One of the all-time great questions in practice management which I am asked in my programs. The best scenario happened in October of ‘05 in Melbourne, Australia. A dentist in the audience made the statement that “all my patients pay as they go, I have no money on the books” and his question was “so why would I sign up for a patient financing program and pay a financial institution a fee for a service I don’t need?” By the end of the program, after he had thought about my answer for a couple of hours, he raised his hand and acknowledged that my answer had changed his thinking about this key issue. As my answer is too detailed for this FAQ format, I refer you to Care Credit for more information.

Q.

I am collecting 98% of production and I feel that is pretty good … would you agree?

A.

Well, I would say that everything in life is relative. Over the years I have felt very comfortable espousing a 105% collection rate goal to our clients. It was a figure I was personally able to achieve when I ran the practice, (once I learned how to do it!!) so not only do I know it is achievable, I have letters in our files from clients confirming their success rate at 105+%.
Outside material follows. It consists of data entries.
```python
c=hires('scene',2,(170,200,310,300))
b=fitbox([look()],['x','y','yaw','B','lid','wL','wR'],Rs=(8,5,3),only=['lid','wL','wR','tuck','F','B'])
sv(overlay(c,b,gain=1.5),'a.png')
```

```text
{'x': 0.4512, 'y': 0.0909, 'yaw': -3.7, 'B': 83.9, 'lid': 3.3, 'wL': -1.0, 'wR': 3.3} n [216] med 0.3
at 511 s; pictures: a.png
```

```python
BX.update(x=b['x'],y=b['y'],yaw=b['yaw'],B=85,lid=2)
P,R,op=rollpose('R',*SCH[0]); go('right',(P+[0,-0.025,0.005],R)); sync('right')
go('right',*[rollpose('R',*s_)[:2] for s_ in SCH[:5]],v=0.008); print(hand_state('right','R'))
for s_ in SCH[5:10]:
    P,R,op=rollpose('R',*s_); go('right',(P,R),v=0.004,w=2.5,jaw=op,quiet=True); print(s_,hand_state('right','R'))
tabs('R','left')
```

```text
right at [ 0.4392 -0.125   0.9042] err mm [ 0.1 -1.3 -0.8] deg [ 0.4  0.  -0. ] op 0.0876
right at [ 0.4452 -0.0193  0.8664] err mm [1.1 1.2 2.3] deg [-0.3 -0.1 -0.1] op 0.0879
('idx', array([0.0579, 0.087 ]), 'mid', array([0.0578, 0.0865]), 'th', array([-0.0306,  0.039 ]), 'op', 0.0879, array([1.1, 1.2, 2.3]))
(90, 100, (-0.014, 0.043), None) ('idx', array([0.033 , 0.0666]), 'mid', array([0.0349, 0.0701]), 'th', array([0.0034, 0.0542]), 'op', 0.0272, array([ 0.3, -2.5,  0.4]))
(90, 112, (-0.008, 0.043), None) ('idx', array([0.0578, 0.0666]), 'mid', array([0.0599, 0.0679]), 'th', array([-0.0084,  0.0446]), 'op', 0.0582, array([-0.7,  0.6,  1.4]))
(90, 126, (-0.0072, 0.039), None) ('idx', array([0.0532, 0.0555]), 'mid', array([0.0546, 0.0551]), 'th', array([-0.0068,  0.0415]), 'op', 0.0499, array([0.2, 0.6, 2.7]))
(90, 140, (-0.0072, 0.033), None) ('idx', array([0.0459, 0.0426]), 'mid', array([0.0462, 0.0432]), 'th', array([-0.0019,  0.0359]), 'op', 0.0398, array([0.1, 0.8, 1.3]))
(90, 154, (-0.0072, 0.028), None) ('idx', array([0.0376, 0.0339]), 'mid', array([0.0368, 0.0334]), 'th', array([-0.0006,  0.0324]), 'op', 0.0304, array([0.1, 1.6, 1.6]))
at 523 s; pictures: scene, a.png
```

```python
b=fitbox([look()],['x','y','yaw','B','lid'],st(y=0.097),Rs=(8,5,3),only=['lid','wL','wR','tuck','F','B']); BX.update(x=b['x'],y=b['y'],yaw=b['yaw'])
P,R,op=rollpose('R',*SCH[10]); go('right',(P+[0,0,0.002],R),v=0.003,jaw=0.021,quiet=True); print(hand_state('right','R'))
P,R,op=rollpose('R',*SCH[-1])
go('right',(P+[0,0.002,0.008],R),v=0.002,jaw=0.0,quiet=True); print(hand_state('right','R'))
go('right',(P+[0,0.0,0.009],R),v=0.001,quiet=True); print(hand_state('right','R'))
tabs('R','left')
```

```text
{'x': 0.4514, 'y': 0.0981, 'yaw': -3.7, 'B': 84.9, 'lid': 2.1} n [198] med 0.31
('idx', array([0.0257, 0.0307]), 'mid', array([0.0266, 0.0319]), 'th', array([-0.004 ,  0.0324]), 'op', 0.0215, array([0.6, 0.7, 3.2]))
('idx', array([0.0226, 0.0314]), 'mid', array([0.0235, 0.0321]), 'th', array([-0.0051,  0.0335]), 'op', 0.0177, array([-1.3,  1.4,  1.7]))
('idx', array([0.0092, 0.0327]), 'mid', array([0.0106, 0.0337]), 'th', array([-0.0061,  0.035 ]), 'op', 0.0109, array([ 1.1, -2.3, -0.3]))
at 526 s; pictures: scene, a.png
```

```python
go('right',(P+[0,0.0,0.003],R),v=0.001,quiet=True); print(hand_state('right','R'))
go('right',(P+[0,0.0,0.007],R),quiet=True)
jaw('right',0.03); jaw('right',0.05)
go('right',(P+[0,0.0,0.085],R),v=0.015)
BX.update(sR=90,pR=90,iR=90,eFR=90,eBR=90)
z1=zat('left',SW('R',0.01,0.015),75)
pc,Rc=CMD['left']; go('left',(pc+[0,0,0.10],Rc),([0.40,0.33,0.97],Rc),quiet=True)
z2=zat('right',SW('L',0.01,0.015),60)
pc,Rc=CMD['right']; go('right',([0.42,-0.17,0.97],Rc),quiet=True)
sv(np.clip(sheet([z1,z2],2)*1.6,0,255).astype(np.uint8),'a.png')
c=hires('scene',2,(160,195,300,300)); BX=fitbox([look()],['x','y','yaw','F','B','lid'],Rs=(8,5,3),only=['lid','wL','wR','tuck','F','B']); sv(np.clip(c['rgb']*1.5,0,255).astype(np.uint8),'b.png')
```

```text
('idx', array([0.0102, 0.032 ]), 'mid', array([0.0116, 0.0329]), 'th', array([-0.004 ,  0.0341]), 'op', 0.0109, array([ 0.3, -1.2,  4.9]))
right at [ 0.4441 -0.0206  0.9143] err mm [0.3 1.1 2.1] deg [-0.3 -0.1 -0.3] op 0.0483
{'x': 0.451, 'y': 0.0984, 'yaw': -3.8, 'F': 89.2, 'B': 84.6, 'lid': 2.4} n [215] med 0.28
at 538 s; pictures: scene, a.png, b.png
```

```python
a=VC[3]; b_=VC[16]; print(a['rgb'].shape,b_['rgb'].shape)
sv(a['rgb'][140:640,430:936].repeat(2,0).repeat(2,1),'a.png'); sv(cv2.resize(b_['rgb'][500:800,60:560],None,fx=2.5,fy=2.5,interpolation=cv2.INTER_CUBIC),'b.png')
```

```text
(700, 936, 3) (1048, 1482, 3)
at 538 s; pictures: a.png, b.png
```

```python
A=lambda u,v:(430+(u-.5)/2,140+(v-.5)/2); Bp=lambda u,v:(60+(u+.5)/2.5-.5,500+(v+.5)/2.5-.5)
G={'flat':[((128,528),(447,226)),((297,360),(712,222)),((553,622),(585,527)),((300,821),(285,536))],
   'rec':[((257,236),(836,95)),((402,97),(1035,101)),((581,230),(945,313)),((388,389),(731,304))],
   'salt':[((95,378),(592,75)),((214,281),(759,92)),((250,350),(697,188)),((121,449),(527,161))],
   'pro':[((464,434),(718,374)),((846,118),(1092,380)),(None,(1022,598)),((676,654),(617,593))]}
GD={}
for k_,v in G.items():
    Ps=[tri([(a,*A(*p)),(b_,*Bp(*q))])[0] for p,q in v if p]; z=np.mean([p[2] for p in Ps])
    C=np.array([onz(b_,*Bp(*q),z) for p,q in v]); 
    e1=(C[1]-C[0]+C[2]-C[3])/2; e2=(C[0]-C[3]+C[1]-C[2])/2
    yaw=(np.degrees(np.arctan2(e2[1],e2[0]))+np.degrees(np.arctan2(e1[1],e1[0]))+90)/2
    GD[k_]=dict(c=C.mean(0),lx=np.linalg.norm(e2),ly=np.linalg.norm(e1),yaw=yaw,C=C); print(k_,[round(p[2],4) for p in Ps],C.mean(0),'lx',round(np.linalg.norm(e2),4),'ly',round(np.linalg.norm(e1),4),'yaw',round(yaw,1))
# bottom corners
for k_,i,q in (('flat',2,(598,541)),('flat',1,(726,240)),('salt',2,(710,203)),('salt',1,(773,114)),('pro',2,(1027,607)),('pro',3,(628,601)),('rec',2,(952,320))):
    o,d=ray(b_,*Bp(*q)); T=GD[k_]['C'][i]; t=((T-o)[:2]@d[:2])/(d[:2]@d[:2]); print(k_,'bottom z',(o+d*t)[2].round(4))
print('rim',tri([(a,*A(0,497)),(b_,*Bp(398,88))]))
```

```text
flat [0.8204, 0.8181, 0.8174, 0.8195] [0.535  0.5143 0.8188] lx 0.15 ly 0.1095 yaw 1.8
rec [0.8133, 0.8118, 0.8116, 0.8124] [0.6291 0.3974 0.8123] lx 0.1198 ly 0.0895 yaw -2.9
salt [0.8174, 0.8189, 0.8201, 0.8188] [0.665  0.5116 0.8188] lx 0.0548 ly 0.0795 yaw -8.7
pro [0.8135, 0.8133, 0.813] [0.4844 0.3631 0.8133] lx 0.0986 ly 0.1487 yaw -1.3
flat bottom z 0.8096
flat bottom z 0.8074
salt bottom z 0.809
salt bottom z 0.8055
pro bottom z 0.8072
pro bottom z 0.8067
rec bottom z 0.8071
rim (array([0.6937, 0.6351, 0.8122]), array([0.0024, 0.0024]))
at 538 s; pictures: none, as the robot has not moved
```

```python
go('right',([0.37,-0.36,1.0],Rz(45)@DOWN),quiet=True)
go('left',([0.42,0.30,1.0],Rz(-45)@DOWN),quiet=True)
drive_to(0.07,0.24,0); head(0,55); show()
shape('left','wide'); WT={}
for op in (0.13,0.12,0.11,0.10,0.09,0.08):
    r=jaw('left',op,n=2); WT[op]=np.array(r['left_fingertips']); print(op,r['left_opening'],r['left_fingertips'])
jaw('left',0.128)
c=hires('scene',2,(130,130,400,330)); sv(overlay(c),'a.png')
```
As I said, it is relative, so there are two things you need to do :

  1. Look at the practice reports and see how much the 2% write off is costing the doctor in actual dollars.
  2. Analyze the Financial Options being offered patients to see which option(s) are causing the problem.

Q.

Balance on the books after 90 days is 29%, how am I doing?

A.

The guideline I find that most consultants work with, is approximately 17%. However, a key financial figure a practice needs to be most aware of when taking assignment of benefits is, “how much money is owed to the practice by the patients AND insurance companies not just one total figure.”